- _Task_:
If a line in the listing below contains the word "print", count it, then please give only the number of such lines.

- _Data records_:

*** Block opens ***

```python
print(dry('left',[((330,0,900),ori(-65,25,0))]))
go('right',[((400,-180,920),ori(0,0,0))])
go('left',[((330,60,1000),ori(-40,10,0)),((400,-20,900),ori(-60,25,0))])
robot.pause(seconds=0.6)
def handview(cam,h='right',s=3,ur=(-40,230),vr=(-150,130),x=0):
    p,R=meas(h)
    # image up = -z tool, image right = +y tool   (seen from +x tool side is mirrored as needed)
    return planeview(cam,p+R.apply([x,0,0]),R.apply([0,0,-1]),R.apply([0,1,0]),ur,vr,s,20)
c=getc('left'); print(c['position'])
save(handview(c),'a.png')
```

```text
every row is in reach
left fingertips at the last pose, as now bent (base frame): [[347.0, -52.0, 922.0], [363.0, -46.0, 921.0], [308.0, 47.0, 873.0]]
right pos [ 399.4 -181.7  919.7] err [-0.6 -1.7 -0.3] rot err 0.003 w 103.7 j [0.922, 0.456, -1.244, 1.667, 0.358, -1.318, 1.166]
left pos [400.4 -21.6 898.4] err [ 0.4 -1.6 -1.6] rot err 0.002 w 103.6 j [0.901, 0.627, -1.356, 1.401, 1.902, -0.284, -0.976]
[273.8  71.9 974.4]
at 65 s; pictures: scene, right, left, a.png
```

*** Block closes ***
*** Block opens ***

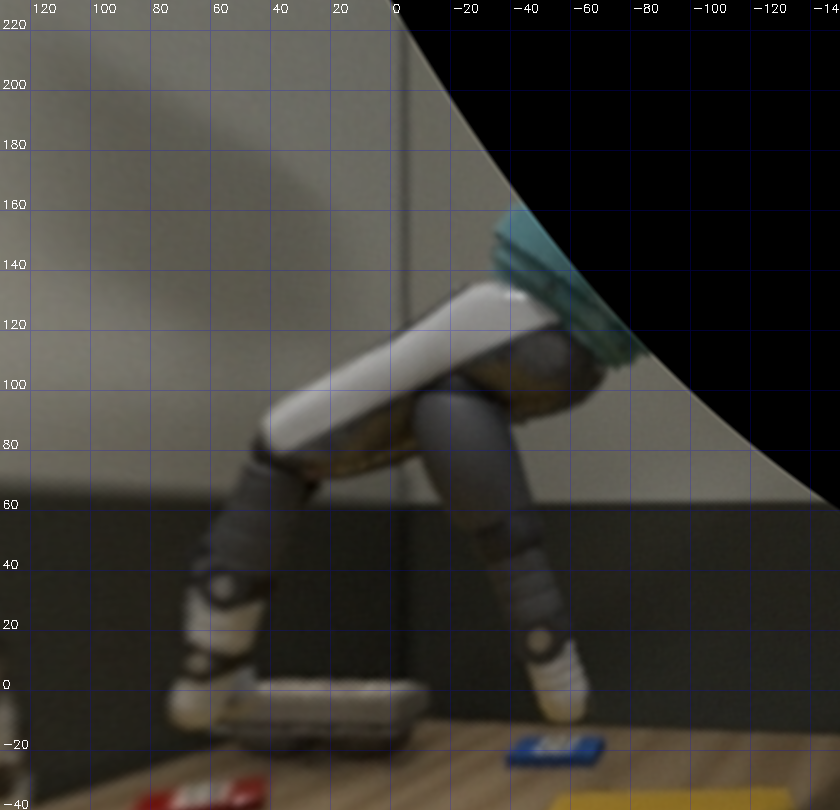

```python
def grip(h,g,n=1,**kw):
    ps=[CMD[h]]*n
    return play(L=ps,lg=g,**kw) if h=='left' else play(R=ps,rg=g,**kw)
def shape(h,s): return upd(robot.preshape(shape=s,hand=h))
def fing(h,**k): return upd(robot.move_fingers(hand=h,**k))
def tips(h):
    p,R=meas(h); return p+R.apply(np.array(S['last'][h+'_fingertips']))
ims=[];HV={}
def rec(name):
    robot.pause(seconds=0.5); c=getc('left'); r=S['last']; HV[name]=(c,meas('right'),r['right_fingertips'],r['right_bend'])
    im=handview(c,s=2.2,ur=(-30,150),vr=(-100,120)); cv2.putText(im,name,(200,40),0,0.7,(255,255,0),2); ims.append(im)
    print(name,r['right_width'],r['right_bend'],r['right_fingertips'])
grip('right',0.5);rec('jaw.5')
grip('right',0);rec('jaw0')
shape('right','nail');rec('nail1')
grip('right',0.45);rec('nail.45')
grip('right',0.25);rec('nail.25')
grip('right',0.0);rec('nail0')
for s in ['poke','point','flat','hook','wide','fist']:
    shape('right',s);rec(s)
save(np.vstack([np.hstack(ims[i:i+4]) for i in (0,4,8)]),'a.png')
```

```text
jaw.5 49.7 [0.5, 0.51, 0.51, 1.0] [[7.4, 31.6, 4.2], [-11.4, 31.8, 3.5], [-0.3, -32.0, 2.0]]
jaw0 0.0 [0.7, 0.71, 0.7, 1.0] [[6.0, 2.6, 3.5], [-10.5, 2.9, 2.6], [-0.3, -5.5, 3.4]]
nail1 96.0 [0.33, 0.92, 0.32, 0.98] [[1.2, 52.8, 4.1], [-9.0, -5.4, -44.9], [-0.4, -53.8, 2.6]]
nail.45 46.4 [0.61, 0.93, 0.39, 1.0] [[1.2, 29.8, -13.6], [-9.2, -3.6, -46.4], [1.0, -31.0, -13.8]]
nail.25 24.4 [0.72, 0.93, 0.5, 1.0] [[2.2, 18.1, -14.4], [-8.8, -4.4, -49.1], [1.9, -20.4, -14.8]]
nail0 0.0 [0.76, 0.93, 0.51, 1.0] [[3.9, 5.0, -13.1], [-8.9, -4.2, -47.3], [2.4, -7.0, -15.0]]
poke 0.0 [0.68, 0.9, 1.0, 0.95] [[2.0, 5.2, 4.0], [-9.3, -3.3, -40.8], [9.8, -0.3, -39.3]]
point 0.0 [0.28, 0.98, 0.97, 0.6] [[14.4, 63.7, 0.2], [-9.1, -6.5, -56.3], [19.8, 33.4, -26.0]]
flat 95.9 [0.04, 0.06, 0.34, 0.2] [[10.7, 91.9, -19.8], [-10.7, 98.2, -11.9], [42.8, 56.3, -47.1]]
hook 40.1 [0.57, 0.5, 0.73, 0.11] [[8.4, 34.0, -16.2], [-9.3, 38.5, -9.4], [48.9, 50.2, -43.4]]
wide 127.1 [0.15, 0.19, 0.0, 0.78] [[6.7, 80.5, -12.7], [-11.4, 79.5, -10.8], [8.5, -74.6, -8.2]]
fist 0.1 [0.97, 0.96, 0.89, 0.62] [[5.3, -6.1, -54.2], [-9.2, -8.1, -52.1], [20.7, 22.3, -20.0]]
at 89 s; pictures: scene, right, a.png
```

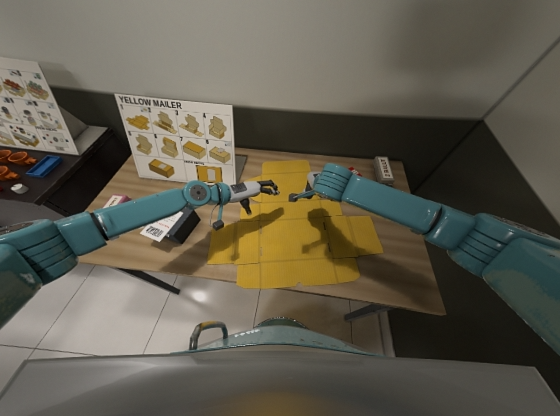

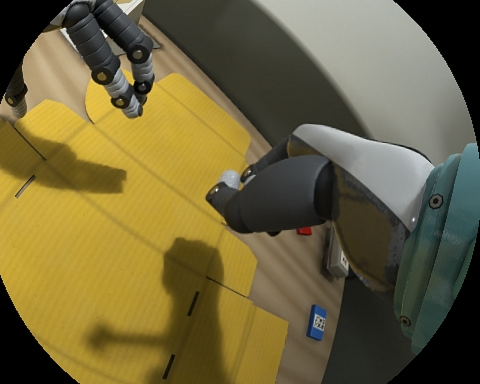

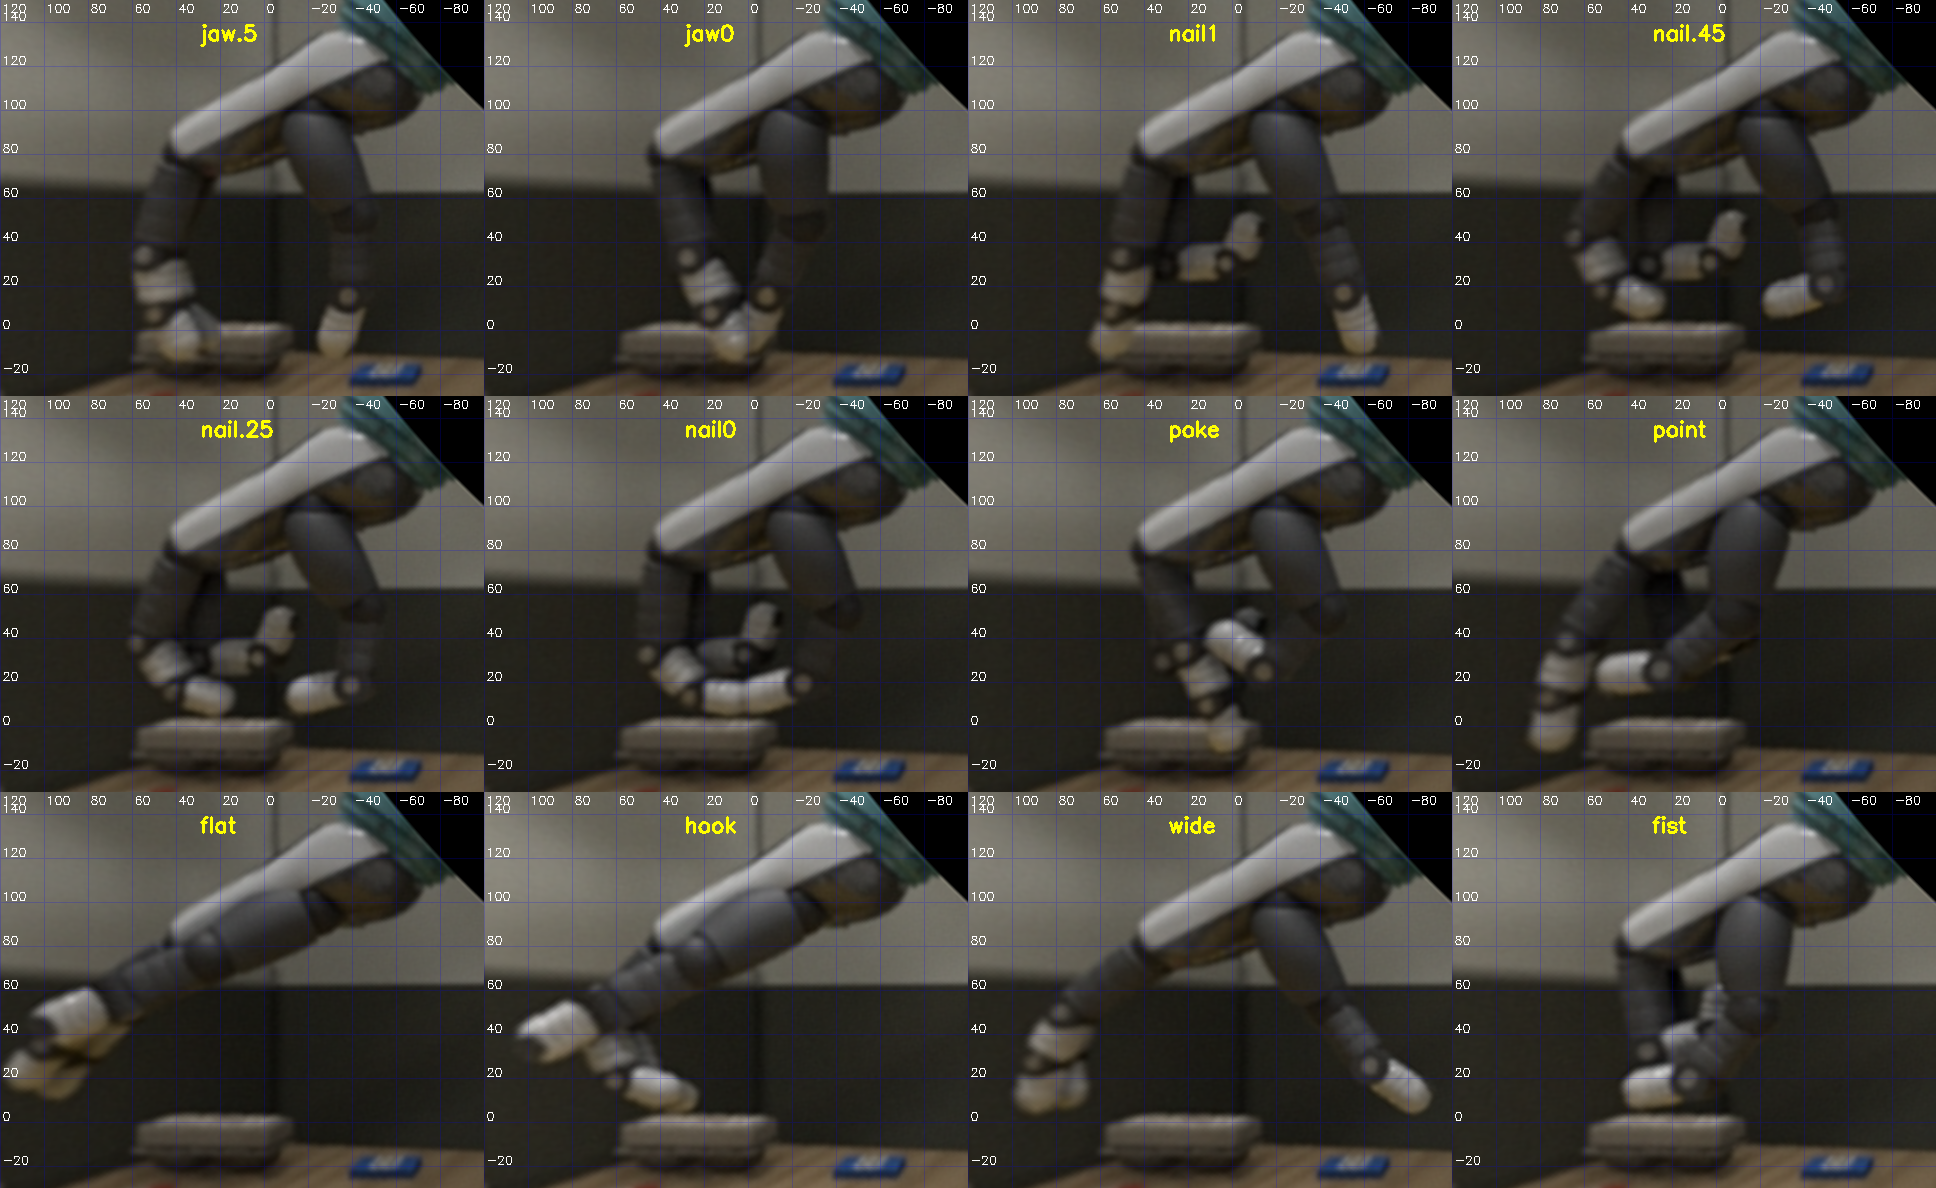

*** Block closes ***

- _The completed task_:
3